Lecanora vinetorum

Scientific classification
- Domain: Eukaryota
- Kingdom: Fungi
- Division: Ascomycota
- Class: Lecanoromycetes
- Order: Lecanorales
- Family: Lecanoraceae
- Genus: Lecanora
- Species: L. vinetorum
- Binomial name: Lecanora vinetorum Poelt & Huneck (1968)

= Lecanora vinetorum =

- Authority: Poelt & Huneck (1968)

Species of lichen

Lecanora vinetorum is a rare species of crustose lichen in the family Lecanoraceae. Found in Central Europe, it was formally described as a new species in 1968 by lichenologists Josef Poelt and Siegfried Huneck. The type specimen was collected from the San Michele Appiano region of Trentino-Alto Adige (Bolzano Province); there it was found growing on vineyard frames. The species epithet vinetorum (Latin for "vineyard") refers to its habitat.

It is a member of the Lecanora varia species complex, which consists of about a dozen yellowish-green species that are related to L. varia.

A rare Central European lichen, Lecanora vinetorum occurs in Switzerland and northern Italy, at elevations between 270 and 780 m. Although Lecanora lichens are typically saxicolous (rock-dwelling) species, L. vinetorum is remarkable for having adapted to growth on wood sprayed with copper-containing fungicides.
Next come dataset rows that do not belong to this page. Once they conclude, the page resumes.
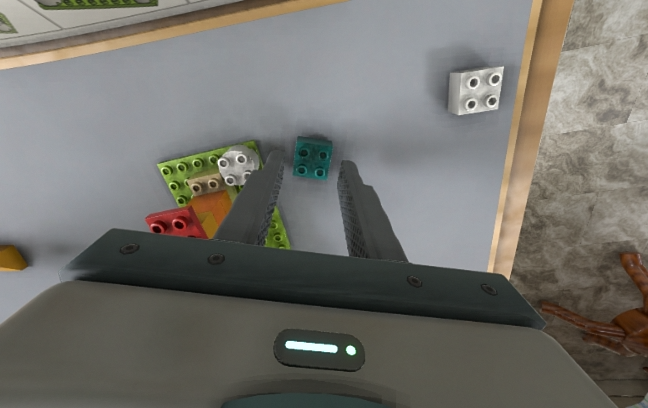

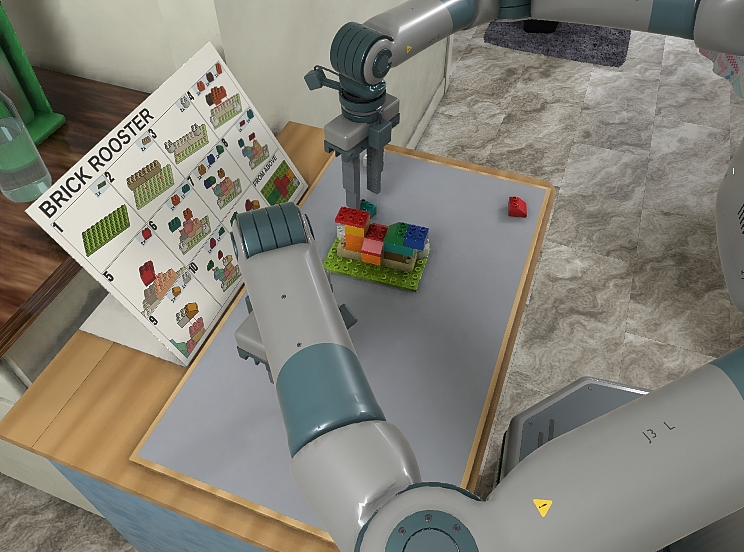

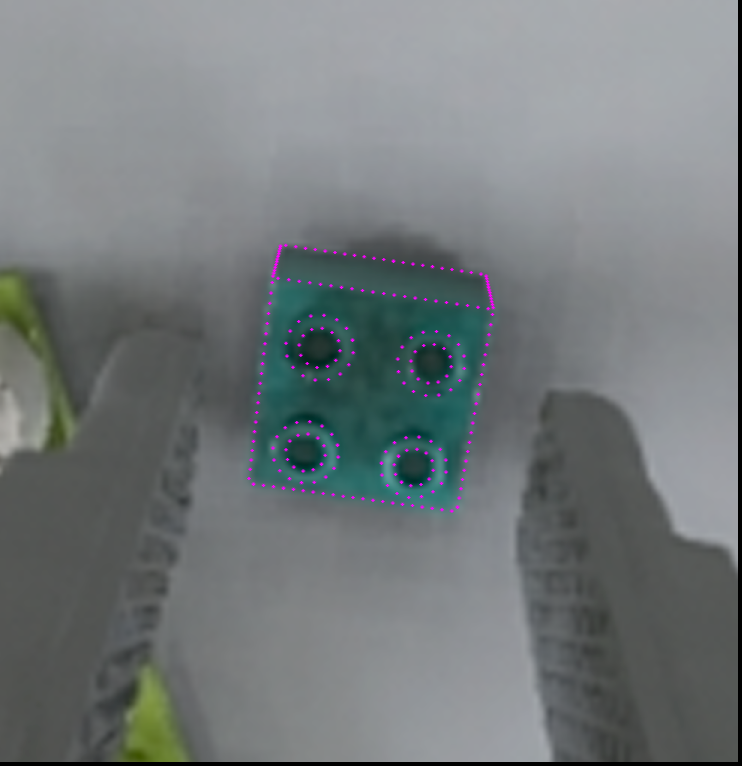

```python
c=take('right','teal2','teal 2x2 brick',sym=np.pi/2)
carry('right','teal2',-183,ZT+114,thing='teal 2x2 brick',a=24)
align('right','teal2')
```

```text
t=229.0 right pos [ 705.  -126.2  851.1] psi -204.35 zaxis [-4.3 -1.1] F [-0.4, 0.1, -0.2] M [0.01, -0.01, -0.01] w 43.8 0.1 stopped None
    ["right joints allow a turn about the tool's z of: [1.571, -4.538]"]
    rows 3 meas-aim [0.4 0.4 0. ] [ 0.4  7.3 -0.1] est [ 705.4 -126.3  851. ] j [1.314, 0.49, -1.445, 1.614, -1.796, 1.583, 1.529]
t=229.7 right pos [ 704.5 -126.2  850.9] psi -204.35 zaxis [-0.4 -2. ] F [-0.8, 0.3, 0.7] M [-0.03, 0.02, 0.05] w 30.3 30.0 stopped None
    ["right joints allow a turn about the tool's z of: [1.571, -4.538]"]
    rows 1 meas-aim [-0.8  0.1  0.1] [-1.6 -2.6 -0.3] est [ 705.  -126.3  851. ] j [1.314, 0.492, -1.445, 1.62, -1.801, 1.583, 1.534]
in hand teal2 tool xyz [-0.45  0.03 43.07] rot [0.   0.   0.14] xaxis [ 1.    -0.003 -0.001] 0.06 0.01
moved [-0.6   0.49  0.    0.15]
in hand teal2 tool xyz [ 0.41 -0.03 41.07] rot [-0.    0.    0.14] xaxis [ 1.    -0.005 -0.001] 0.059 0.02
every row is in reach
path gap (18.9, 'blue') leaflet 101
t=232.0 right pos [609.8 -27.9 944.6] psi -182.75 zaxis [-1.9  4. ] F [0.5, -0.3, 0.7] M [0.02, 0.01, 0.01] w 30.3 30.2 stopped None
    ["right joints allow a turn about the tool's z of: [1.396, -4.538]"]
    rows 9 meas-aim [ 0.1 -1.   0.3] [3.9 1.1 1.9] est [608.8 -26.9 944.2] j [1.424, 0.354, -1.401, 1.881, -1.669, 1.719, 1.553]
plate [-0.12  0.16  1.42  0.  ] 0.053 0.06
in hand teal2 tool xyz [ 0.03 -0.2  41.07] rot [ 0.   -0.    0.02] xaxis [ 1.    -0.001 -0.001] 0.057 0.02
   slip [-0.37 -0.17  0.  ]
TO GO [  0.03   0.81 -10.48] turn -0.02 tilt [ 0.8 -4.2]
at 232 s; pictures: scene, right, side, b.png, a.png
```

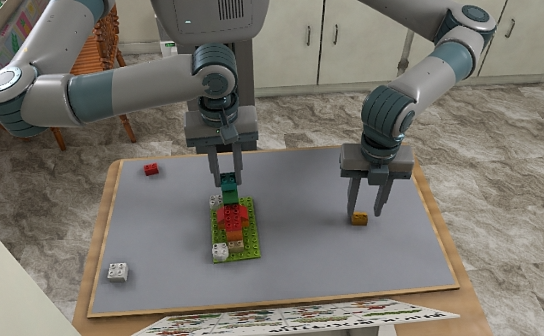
This includes colonized trees (typically Prunus avium), and the sheltered tie-beams used in vineyard frames. Although the lichen is confined to small areas, it is locally abundant in habitats that do not have many other lichen species.

The compound griseoxanthone C was reported this species in 1992, the first time that substance had been reported from a lichen. It also contains the xanthone compound vinetorin.